FYI November 24, 2022

On This Day

1221 – Genghis Khan defeats the renegade Khwarazmian prince Jalal al-Din at the Battle of the Indus, completing the Mongol conquest of Central Asia.[3]
The Battle of the Indus was fought on the banks of the Indus River, on 24 November 1221, by two armies commanded by Shah Jalal ad-Din Mingburnu of the Khwarezmian Empire, and Genghis Khan of the Mongol Empire. The battle, which resulted in an overwhelming Mongol victory, was the concluding engagement in the Mongol conquest of the Khwarazmian Empire.

After his father Muhammad II had died on an island in the Caspian Sea, Jalal al-Din assumed the title of Khwarazmshah and travelled eastwards. Escaping the Mongols several times, he reached Ghazni and started assembling a large force; he then defeated the Mongol commander Shigi Qutuqu at the Battle of Parwan. This upset victory drew the attention and ire of Genghis Khan, who gathered a force of at least 50,000 and moved towards the Shah, who had lost a large proportion of his force because of a dispute over plunder. Now unable to effectively combat the Khan, he retreated eastwards towards the Indus river; the Mongols caught up on the morning the Khwarazmians were due to cross.

The Shah’s army, now numbering around 30,000, assumed a strong defensive position on the banks of the river. They acquitted themselves well in the early fighting, managing to drive back the Mongol forces despite being heavily outnumbered. However, after an elite Mongol detachment managed to outflank the Khwarazmians, the Shah realized the battle was lost; in full armour, he rode his horse off a cliff into the Indus. As a mark of respect for his enemy’s bravery, the Khan ordered his archers not to fire, and so the Shah managed to gain the opposite bank; however, his harem and nearly all his army were slaughtered.



Born On This Day

1273 – Alphonso, Earl of Chester (d. 1284)
Alphonso or Alfonso (24 November 1273 – 19 August 1284), also called Alphonsus and Alphonse and styled Earl of Chester, was an heir apparent to the English throne who never became king.[1]
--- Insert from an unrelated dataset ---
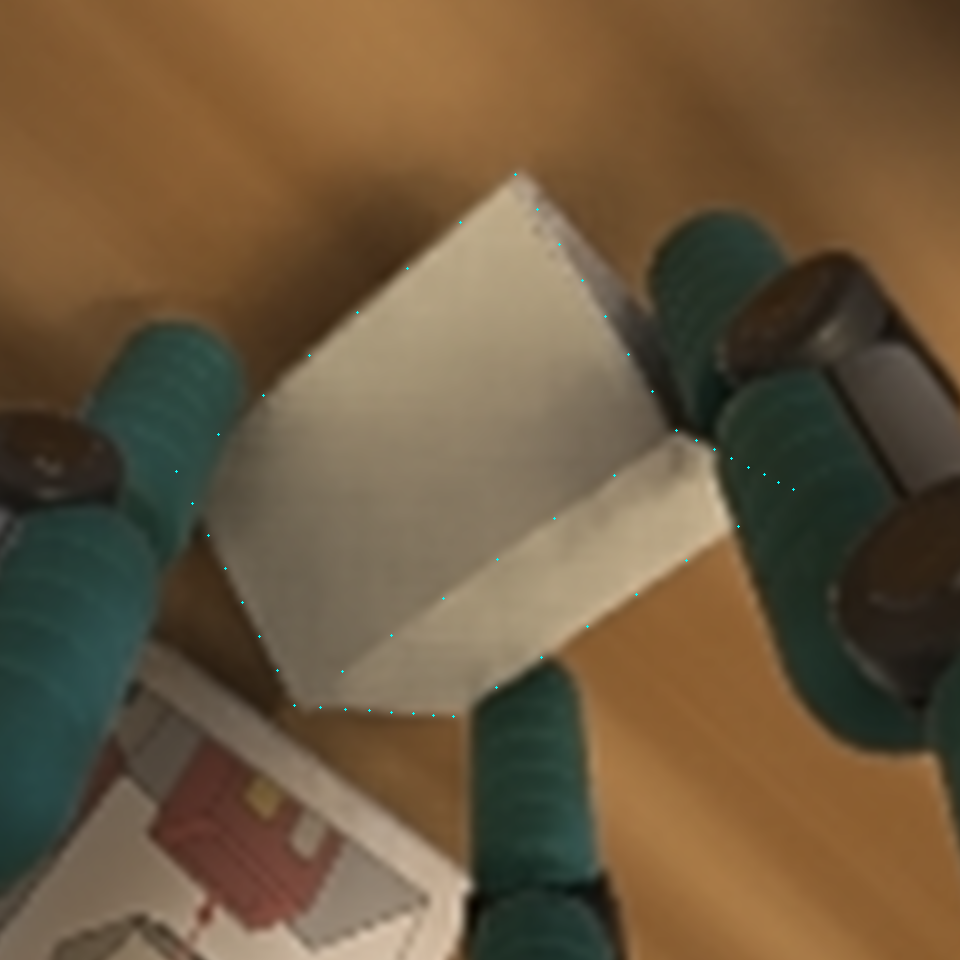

Alphonso was the ninth child of King Edward I of England and his Castilian wife Eleanor. He was born in Bayonne, Gascony, a duchy claimed by his maternal uncle King Alphonso X of Castile until his parents’ marriage in 1254. Edward and Eleanor’s friendship with the King of Castile was also confirmed when they named their son in his honour, a “remarkable choice” given the name’s rarity in England. Queen Eleanor even persuaded her brother to travel to Gascony and serve as godfather at the young prince’s baptism.[1]

Alphonso’s eldest brother, John, had died in 1271; the death of another older brother, Henry, in 1274, made Alphonso the couple’s only son up until the last months of his life.[2] As his parents were often required to travel, Alphonso had a household of his own. Queen Eleanor was nevertheless invested in the upbringing of her son, who even had a Spanish cook.[1]

At the age of ten, Alphonso was engaged to Margaret, daughter of Floris V, Count of Holland. An opulent psalter was being prepared for the marriage when he fell ill[2] and died a few months before the wedding was to take place. The king and queen greeted the death of their son with deep sadness; at the same time, the historian M. Prestwich noted that in memory of the king’s nephew Henry of Brittany, who died a month later, Edward and Eleanor ordered more masses than in memory of their son.

The Alphonso Psalter was completed a decade later when his sister Elizabeth married Margaret’s brother, John I, Count of Holland, making the pairing of arms again appropriate.[3]

Alphonso’s death at Windsor occurred shortly after the birth of his younger brother Edward, who became the oldest surviving male heir of Edward I. Alphonso was interred in The Confessor’s Chapel at Westminster Abbey, although the exact location is unknown. His heart, however, was buried at the priory of Blackfriars, London (now destroyed).

As heirs apparent to the throne, both Alphonso and Edward bore the arms of the kingdom, differenced by a label azure.[4]